I love books. I’ve always loved books. But the books I took with me on my PCT hike were even more important because they were often my only companions. Some I chose because I’d always heard I should read them — books like Faulkner’s As I Lay Dying and Nabokov’s Lolita fall in to that category — others I chose because I’d already read and loved them, such as Adrienne Rich’s The Dream of Common Language, which is something of a sacred text in Wild.


These many years later are there certain moments or days on the trail that still stay with you more than others?

Some days blur together, others stand out in vivid detail. The agony of hiking with my enormous pack in the tremendous heat of the southern Sierra Nevada is something I’ll never forget. Running out of water on the Hat Creek Rim is another unforgettable experience. I remember those days almost down to the very breaths I took and the steps I made, probably because I felt afraid or uncomfortable. But I also have distinct memories of the trip’s deepest pleasures and smallest joys: the way it felt to eat a cheeseburger at one of my re-supply stops, or to step into a hot shower. I can still feel that ecstasy, like body memory. And of course, the small beautiful moments on the trail, how often I was astonished by the natural beauty all around me. Those things stay with you forever.

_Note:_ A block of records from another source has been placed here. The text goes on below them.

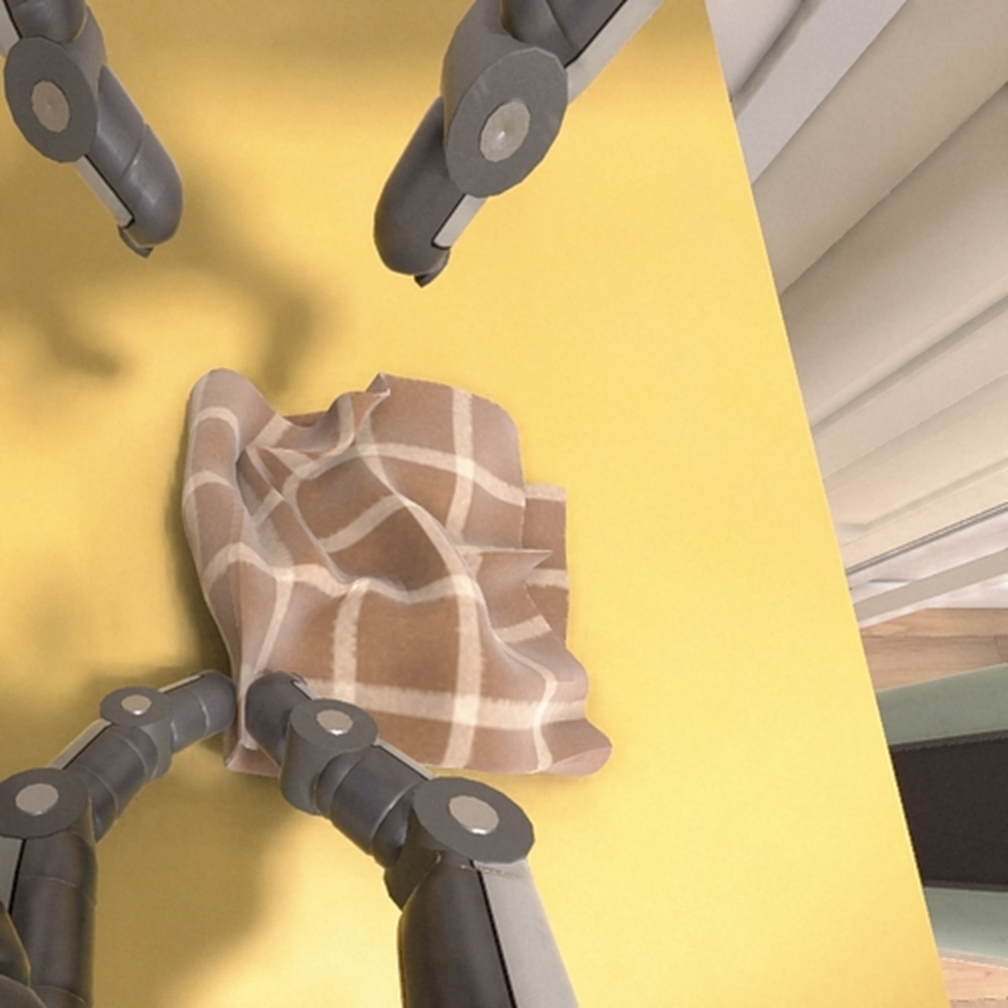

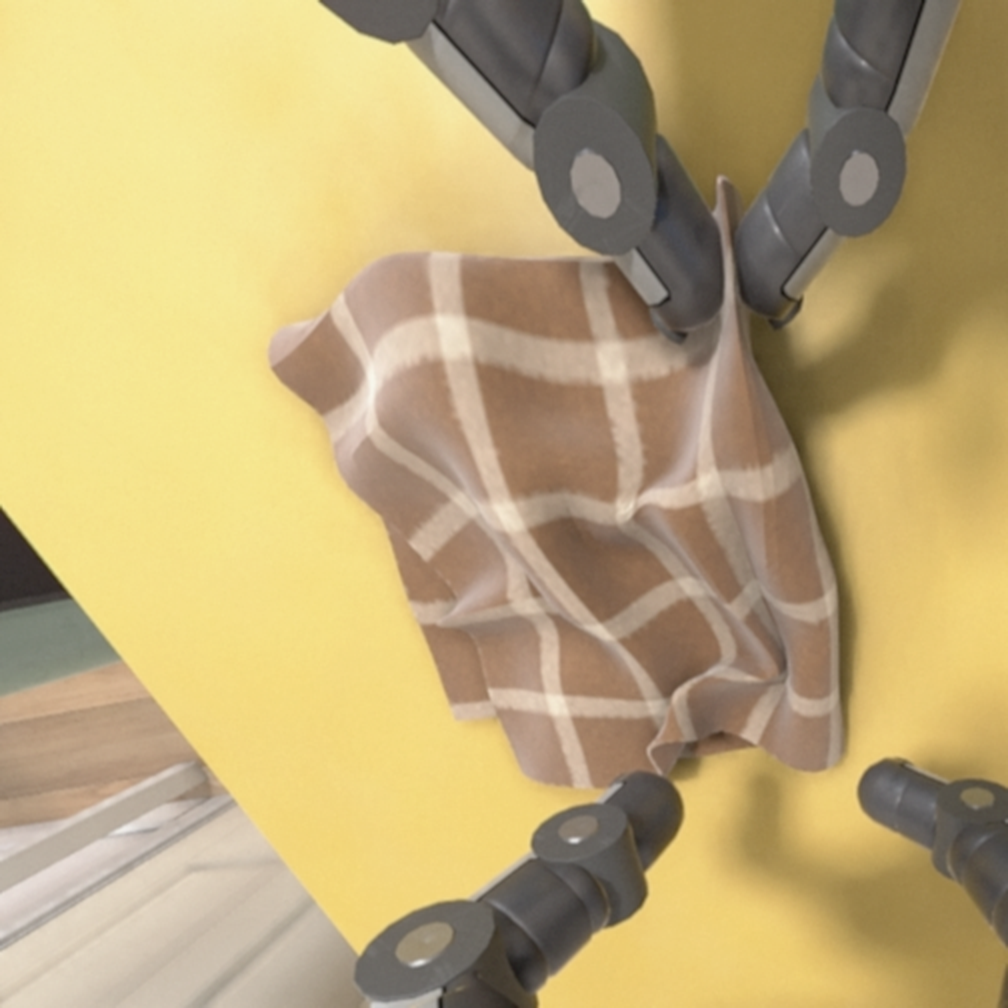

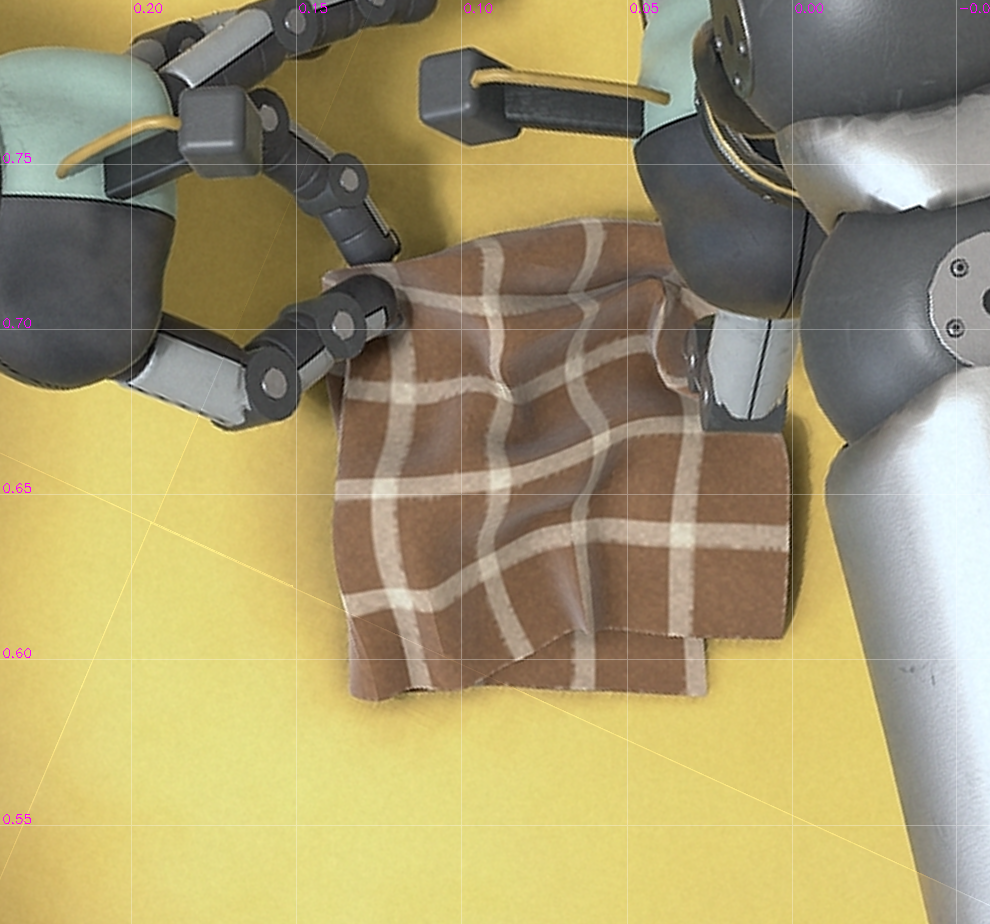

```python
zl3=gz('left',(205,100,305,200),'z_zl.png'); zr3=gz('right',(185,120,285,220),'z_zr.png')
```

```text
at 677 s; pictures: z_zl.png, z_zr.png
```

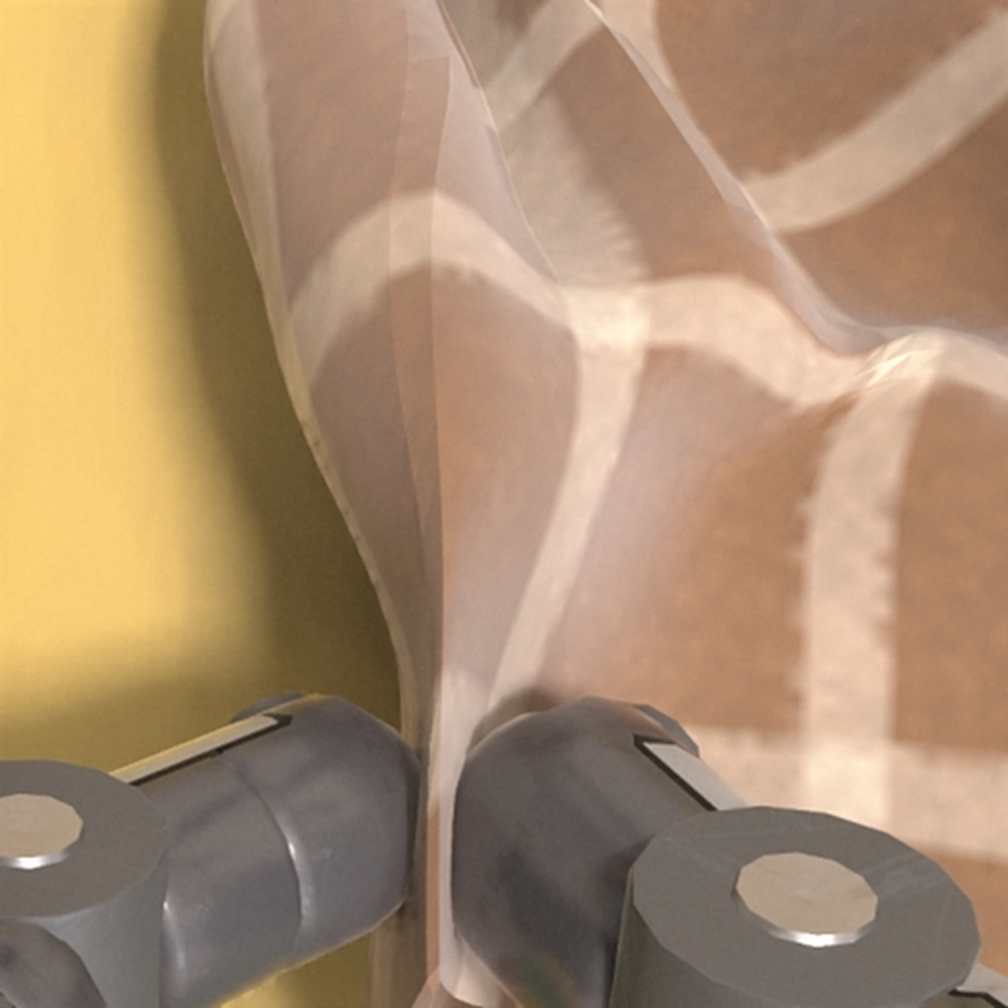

How do you think the experience most changed you—both at the time and also are their lessons from the PCT that continue to reveal themselves to you all these years later?

My experience on the PCT gave me a confidence that I don’t think I’d have gotten any other way. It’s a particular kind of confidence — one rooted in humility. How was I going to get from point A to point B? Where would I find clean water? Did I have food and adequate clothing and shelter? Those are the questions that consumed most of my days on the PCT. They mattered more than anything — they always do — but until I was out on the PCT I’d forgotten that. My hike put my priorities in perspective, it reminded me of the power of simplicity, it forced me to be self-sufficient, it tested me physically, emotionally, and spiritually. Over the years, the fruits of that labor have been innumerable.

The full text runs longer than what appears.